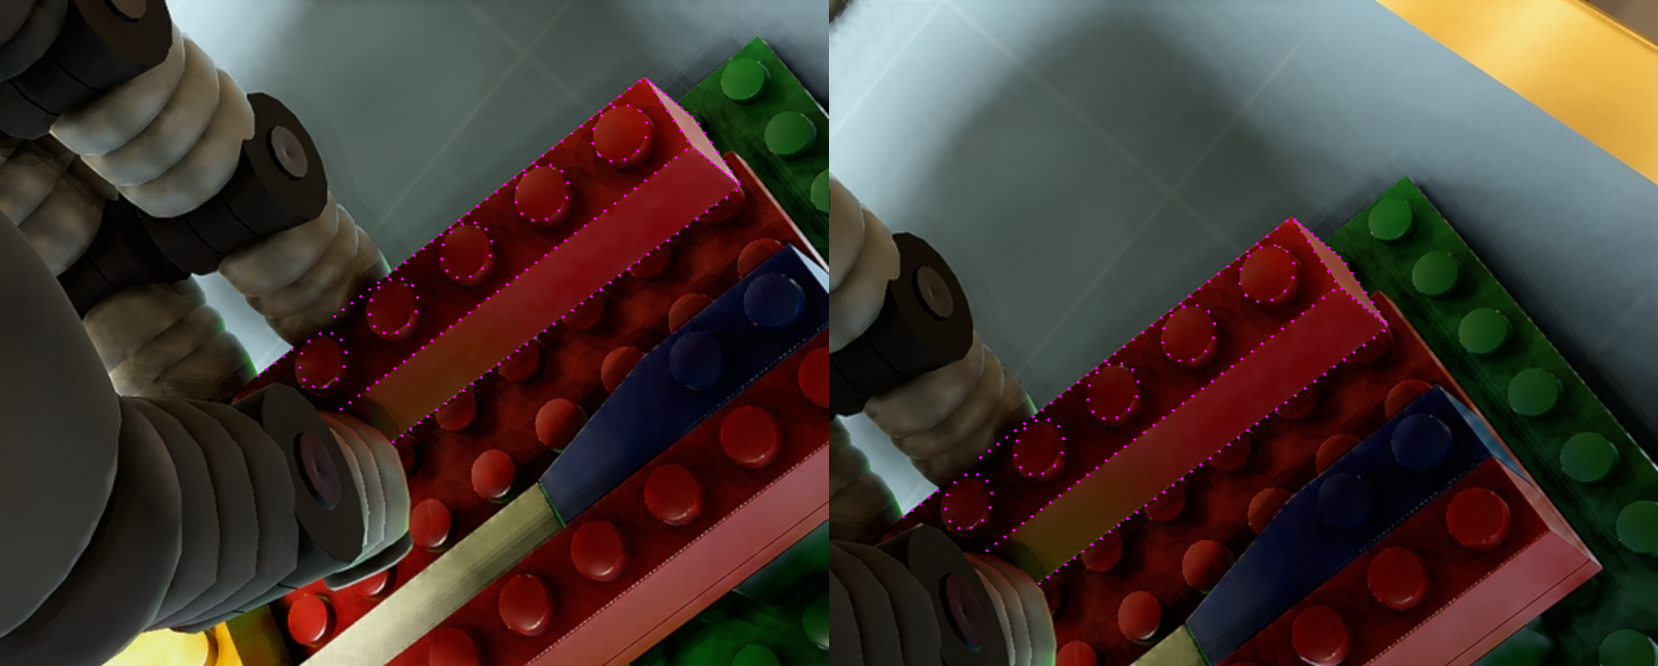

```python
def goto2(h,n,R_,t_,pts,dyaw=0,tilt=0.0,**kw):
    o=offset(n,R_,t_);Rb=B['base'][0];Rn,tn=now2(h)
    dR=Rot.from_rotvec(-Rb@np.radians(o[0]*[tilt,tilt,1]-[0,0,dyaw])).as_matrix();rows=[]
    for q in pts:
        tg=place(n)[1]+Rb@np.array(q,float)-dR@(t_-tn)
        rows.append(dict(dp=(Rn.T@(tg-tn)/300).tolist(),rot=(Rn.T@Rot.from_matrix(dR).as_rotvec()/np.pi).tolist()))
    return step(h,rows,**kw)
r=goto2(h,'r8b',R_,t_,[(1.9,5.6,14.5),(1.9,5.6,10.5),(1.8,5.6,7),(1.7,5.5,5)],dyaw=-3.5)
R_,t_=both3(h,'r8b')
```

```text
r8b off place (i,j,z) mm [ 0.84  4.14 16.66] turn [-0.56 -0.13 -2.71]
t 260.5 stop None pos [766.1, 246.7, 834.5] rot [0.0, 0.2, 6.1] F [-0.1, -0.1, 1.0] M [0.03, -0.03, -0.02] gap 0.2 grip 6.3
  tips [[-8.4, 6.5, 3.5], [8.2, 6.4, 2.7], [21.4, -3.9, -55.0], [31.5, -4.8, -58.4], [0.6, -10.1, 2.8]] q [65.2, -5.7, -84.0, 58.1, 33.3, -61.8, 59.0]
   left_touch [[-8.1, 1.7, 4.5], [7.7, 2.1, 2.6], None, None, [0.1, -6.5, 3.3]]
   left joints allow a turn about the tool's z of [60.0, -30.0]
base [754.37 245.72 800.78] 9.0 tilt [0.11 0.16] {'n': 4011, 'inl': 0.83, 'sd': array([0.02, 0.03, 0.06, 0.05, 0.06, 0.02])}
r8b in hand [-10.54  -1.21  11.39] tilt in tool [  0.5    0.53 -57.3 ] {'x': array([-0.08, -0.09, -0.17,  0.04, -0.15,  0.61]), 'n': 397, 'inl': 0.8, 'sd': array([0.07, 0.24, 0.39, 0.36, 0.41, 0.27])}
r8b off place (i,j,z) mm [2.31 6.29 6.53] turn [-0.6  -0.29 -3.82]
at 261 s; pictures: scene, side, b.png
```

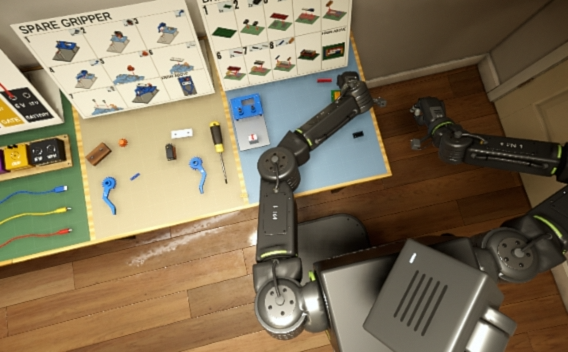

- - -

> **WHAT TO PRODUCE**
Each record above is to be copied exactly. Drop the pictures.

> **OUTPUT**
```python
def goto2(h,n,R_,t_,pts,dyaw=0,tilt=0.0,**kw):
    o=offset(n,R_,t_);Rb=B['base'][0];Rn,tn=now2(h)
    dR=Rot.from_rotvec(-Rb@np.radians(o[0]*[tilt,tilt,1]-[0,0,dyaw])).as_matrix();rows=[]
    for q in pts:
        tg=place(n)[1]+Rb@np.array(q,float)-dR@(t_-tn)
        rows.append(dict(dp=(Rn.T@(tg-tn)/300).tolist(),rot=(Rn.T@Rot.from_matrix(dR).as_rotvec()/np.pi).tolist()))
    return step(h,rows,**kw)
r=goto2(h,'r8b',R_,t_,[(1.9,5.6,14.5),(1.9,5.6,10.5),(1.8,5.6,7),(1.7,5.5,5)],dyaw=-3.5)
R_,t_=both3(h,'r8b')
```

```text
r8b off place (i,j,z) mm [ 0.84  4.14 16.66] turn [-0.56 -0.13 -2.71]
t 260.5 stop None pos [766.1, 246.7, 834.5] rot [0.0, 0.2, 6.1] F [-0.1, -0.1, 1.0] M [0.03, -0.03, -0.02] gap 0.2 grip 6.3
  tips [[-8.4, 6.5, 3.5], [8.2, 6.4, 2.7], [21.4, -3.9, -55.0], [31.5, -4.8, -58.4], [0.6, -10.1, 2.8]] q [65.2, -5.7, -84.0, 58.1, 33.3, -61.8, 59.0]
   left_touch [[-8.1, 1.7, 4.5], [7.7, 2.1, 2.6], None, None, [0.1, -6.5, 3.3]]
   left joints allow a turn about the tool's z of [60.0, -30.0]
base [754.37 245.72 800.78] 9.0 tilt [0.11 0.16] {'n': 4011, 'inl': 0.83, 'sd': array([0.02, 0.03, 0.06, 0.05, 0.06, 0.02])}
r8b in hand [-10.54  -1.21  11.39] tilt in tool [  0.5    0.53 -57.3 ] {'x': array([-0.08, -0.09, -0.17,  0.04, -0.15,  0.61]), 'n': 397, 'inl': 0.8, 'sd': array([0.07, 0.24, 0.39, 0.36, 0.41, 0.27])}
r8b off place (i,j,z) mm [2.31 6.29 6.53] turn [-0.6  -0.29 -3.82]
at 261 s; pictures: scene, side, b.png
```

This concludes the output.